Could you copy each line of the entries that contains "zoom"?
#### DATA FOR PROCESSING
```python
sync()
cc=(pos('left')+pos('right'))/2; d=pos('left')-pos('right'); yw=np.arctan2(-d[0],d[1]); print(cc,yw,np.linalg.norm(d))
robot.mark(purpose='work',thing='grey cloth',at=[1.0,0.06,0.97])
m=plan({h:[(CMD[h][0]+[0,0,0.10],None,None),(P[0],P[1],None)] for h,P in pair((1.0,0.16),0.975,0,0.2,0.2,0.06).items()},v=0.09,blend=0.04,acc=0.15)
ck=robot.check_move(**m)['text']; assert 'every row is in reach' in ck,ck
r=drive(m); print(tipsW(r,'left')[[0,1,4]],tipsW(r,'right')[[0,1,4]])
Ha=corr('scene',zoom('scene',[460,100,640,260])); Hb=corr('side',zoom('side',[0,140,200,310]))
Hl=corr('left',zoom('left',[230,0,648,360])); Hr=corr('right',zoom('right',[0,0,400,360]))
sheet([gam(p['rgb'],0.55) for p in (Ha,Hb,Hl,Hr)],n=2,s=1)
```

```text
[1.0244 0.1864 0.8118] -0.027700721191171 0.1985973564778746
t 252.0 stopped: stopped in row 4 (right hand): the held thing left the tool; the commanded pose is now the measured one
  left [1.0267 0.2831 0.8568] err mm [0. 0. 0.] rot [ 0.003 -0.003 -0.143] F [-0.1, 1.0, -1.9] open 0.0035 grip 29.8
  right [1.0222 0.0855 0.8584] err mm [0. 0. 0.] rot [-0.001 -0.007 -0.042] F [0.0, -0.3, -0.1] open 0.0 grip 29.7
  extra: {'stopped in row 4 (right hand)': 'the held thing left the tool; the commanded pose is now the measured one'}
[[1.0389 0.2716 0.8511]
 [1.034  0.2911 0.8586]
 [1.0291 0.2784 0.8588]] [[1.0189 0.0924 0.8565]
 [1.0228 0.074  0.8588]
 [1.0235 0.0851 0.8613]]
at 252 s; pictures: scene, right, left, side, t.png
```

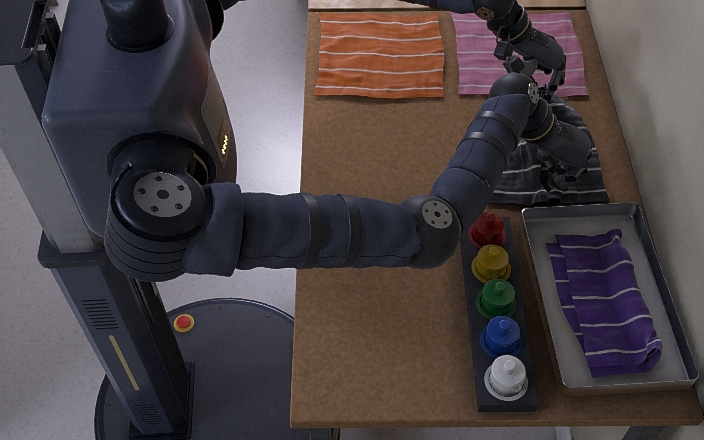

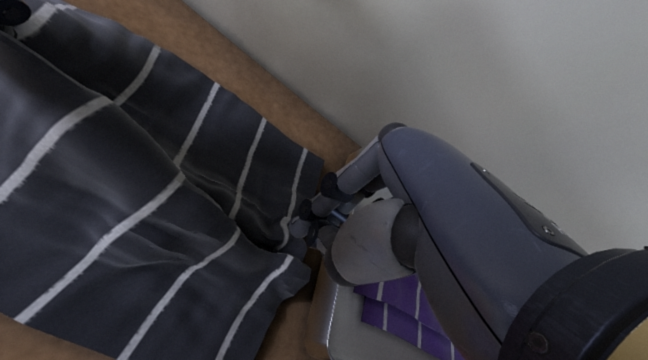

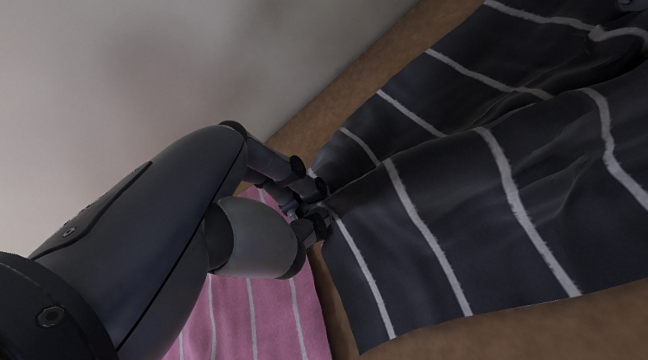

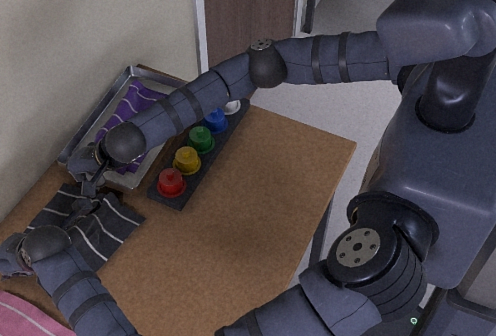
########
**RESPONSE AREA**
Ha=corr('scene',zoom('scene',[460,100,640,260])); Hb=corr('side',zoom('side',[0,140,200,310]))
Hl=corr('left',zoom('left',[230,0,648,360])); Hr=corr('right',zoom('right',[0,0,400,360]))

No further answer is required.